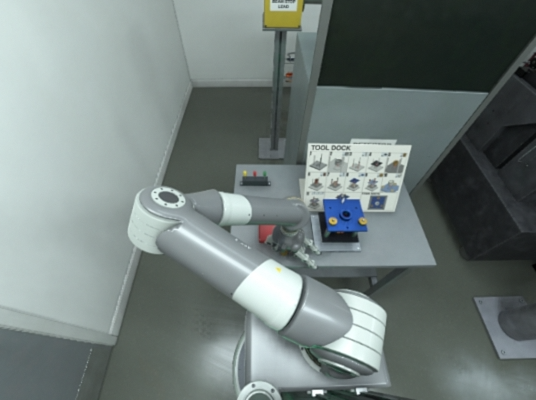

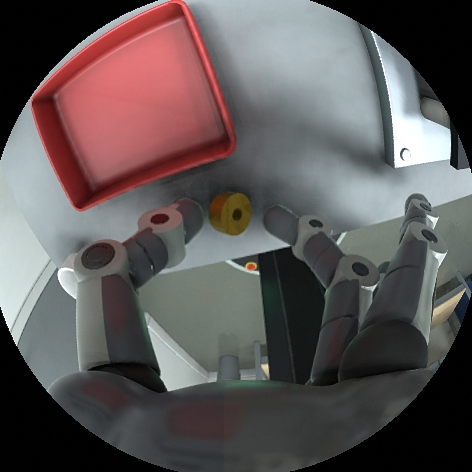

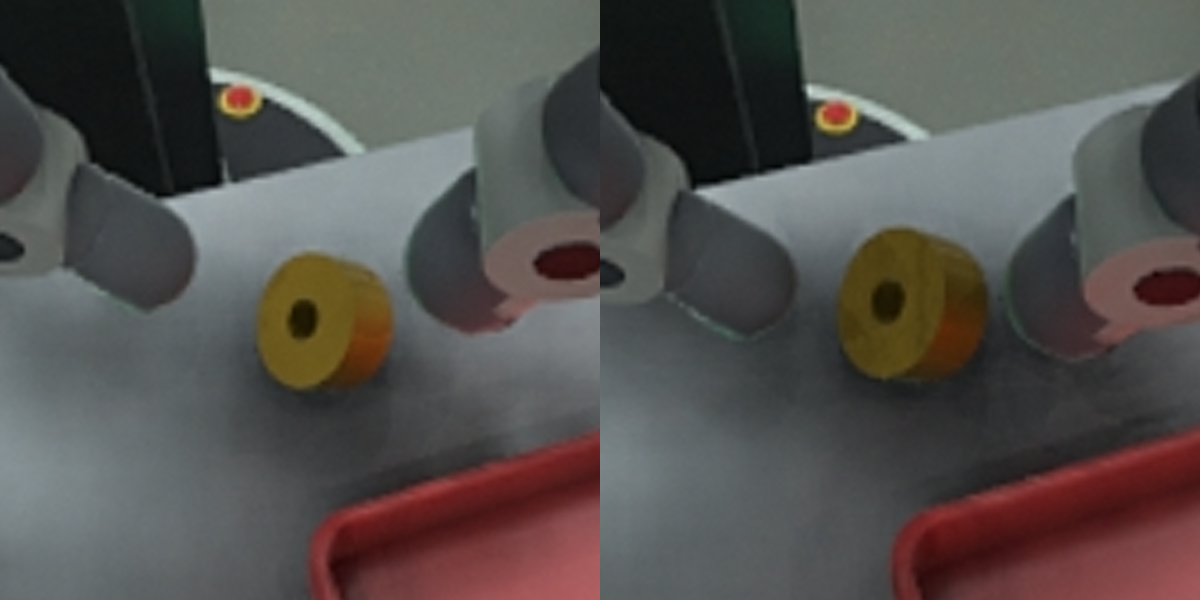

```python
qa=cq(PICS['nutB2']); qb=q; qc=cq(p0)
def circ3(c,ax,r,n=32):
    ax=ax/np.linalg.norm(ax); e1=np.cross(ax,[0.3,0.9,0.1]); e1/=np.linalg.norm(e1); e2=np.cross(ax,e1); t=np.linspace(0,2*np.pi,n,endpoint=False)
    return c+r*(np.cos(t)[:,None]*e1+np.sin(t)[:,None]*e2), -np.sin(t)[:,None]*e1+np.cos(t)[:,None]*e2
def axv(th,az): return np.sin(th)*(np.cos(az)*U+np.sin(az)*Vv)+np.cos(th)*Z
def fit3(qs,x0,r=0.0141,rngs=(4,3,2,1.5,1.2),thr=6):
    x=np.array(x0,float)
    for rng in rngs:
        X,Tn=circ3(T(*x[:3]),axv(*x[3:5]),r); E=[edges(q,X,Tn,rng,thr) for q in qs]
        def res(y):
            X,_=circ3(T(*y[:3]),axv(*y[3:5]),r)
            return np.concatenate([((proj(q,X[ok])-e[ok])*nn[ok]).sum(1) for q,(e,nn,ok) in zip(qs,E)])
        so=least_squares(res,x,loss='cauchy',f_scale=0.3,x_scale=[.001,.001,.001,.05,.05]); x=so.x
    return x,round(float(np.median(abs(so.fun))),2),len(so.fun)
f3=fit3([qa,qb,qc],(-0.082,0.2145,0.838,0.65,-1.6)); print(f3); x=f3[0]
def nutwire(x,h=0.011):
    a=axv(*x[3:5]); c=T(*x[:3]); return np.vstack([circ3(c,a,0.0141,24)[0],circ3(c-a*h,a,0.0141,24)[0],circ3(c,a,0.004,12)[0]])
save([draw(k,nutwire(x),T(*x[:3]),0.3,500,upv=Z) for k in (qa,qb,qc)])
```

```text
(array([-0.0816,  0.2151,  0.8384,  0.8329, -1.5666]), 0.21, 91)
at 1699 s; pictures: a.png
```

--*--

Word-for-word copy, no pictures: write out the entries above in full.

```python
qa=cq(PICS['nutB2']); qb=q; qc=cq(p0)
def circ3(c,ax,r,n=32):
    ax=ax/np.linalg.norm(ax); e1=np.cross(ax,[0.3,0.9,0.1]); e1/=np.linalg.norm(e1); e2=np.cross(ax,e1); t=np.linspace(0,2*np.pi,n,endpoint=False)
    return c+r*(np.cos(t)[:,None]*e1+np.sin(t)[:,None]*e2), -np.sin(t)[:,None]*e1+np.cos(t)[:,None]*e2
def axv(th,az): return np.sin(th)*(np.cos(az)*U+np.sin(az)*Vv)+np.cos(th)*Z
def fit3(qs,x0,r=0.0141,rngs=(4,3,2,1.5,1.2),thr=6):
    x=np.array(x0,float)
    for rng in rngs:
        X,Tn=circ3(T(*x[:3]),axv(*x[3:5]),r); E=[edges(q,X,Tn,rng,thr) for q in qs]
        def res(y):
            X,_=circ3(T(*y[:3]),axv(*y[3:5]),r)
            return np.concatenate([((proj(q,X[ok])-e[ok])*nn[ok]).sum(1) for q,(e,nn,ok) in zip(qs,E)])
        so=least_squares(res,x,loss='cauchy',f_scale=0.3,x_scale=[.001,.001,.001,.05,.05]); x=so.x
    return x,round(float(np.median(abs(so.fun))),2),len(so.fun)
f3=fit3([qa,qb,qc],(-0.082,0.2145,0.838,0.65,-1.6)); print(f3); x=f3[0]
def nutwire(x,h=0.011):
    a=axv(*x[3:5]); c=T(*x[:3]); return np.vstack([circ3(c,a,0.0141,24)[0],circ3(c-a*h,a,0.0141,24)[0],circ3(c,a,0.004,12)[0]])
save([draw(k,nutwire(x),T(*x[:3]),0.3,500,upv=Z) for k in (qa,qb,qc)])
```

```text
(array([-0.0816,  0.2151,  0.8384,  0.8329, -1.5666]), 0.21, 91)
at 1699 s; pictures: a.png
```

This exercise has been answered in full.